You have a voice on the page as well as in you're mouth.

So, last time I talked about writing what you know.  This is important because, if you write what you don’t know, it’s pretty obvious that you don’t know your stuff.  However, writing what you know is only the first part of the equation.  I live in Lynchburg, Va, so I’m very comfortable writing a story set in Lynchburg.  However, if that story isn’t mine, if it isn’t a part of me, then its not going to be very good. Remember that writing fiction is very different from journalism, or writing a biography.  When you are writing about real events then you are telling someone else’s story (not to deride these forms of writing, they are important and have their own difficulties to contend with).  However, when you are writing fiction you are telling a story that comes from within yourself.  You need to find your own voice.

By ‘voice’ I mean not only the words you use, but the way your write.  Grammar and syntax are a part of ‘voice’, but they are not the entirety of it.  Every author will evoke a certain feeling through their writing – some are whimsical, others sardonic; some are childish, other serious.  Your voice can encompass and be affected by everything from the words you use, to the way you approach writing in general, to the reason you write in the first place.  Someone who writes for fun is going to have a very different voice than someone who writes to bring across a specific message.  Someone who disciplines him/herself to write a thousand words a day is going to have a different voice than someone who writes only when they feel like writing.  Your voice is a part of who you are, and that is something that you need to find, and don’t want to lose.

Writing, like speaking, is all about communicating your ideas...sometimes as loudly as possible.

Finding your voice is not easy to do, especially if you are a big reader (as most writers are).  You have a hundred different voices floating around in your head, and when you see something you like it’s very easy to say “Ooh! I should do that!” This is a trap that you need to avoid.  If what you are currently writing feels and sounds surprisingly like what you are currently reading, then you’re probably not writing with your own voice.  You’re probably trying to write with someone else’s voice.  This is a problem because that person’s voice is not your own, and you can’t successfully emulate it.  When you try to write with someone else’s voice then what you write will usually feel like a copy…often a bad copy.

However, it is also important not to mistake similarities in style or subject for a copied voice.  H.P. Lovecraft is an excellent example.  Lovecraft’s writing spawned an entire sub-genre of horror fiction.  His work was so good that other authors wanted to emulate aspects of his style, intent, and world.  Some of these authors do very well* – they take Lovecraft’s world and ideas, but bring their own unique voice to the table.  Others try to emulate Lovecraft’s voice, and sometimes they get close, but no-one can perfectly emulate the voice of another author.  We’re all too different.

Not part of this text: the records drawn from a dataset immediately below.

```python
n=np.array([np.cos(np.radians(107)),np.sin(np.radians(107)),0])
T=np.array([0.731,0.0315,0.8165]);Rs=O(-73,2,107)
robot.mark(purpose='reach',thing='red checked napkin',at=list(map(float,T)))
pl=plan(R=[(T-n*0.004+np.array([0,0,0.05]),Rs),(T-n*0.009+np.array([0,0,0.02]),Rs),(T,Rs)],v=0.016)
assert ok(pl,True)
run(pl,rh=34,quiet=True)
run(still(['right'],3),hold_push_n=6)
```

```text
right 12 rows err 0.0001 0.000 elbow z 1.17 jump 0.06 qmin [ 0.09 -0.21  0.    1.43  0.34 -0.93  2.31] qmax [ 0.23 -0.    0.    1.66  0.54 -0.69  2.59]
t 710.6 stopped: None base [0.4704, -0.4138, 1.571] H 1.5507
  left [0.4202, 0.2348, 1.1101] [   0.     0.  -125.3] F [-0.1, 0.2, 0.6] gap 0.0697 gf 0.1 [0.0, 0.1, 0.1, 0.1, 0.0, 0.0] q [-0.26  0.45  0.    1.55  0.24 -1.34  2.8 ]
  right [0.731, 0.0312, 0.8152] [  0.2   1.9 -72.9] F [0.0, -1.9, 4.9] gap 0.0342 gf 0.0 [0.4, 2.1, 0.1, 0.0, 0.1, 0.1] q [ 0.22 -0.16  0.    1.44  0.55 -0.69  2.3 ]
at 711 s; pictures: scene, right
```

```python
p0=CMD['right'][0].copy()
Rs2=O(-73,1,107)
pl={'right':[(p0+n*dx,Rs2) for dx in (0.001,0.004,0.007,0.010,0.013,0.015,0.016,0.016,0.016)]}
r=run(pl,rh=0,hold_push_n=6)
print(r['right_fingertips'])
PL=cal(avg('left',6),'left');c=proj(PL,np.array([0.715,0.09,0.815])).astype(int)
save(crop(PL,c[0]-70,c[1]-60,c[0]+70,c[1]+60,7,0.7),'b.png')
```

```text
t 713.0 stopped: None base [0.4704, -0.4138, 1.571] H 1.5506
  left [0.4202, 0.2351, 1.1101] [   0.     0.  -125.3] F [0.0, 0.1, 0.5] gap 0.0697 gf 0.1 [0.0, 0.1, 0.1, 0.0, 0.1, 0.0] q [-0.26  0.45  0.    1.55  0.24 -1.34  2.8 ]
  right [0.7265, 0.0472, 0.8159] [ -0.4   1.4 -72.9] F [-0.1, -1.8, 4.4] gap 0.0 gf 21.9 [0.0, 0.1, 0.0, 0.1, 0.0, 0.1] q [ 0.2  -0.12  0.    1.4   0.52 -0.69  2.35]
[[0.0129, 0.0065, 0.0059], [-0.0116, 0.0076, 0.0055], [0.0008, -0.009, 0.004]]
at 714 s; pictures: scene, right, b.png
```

That being said, your voice is a part of who you are.  The reason that it is easy to lose is that most of us don’t realize how much of ourselves goes into our writing.  Last month I wrote a post about how much I am like my first novel.  This is a revelation that we all need to have at some point.  I have one friend, a man in his mid-thirties, who is very comfortable writing teenage girls.  I can’t do that.  Personally I am much more comfortable writing old men.  This is an example of one difference in voice.  Some questions to help you find your voice:

What do you want to write?

What are you comfortable writing?

Find your voice, take care of your voice, and grow your voice. Its important.

What is easy for you to write?

What feels natural to you?

As you first start out you want to stick to writing things that fit easily in your voice.  Things that flow naturally, that feel right, and that come out easily.  As you mature as a writer you can begin to broaden this, learn to apply your voice to types of writing, characters, or situations that don’t feel all that natural.  This is a necessary step in your growth as an author (otherwise you will just write the same novel over and over with different names).  However, you have to find your voice before you can begin to grow it.


*Donald Tyson does an excellent job of fleshing out portions of Lovecraft’s world and works, and he is only one example.

One thought on “Write What You… Part Two: Write What You Are

  1. I love this, especially the observation of the difference in voices between genres. My ‘blog writing’ voice is WAY different than my ‘fantasy writing’ voice. I was told once that my voice was too strong in my writing – I’ve since realized that the speaker was talking about how my voice was too strong in my fiction writing, and he didn’t quite approve of fantasy voices (which are more cinematic and strong).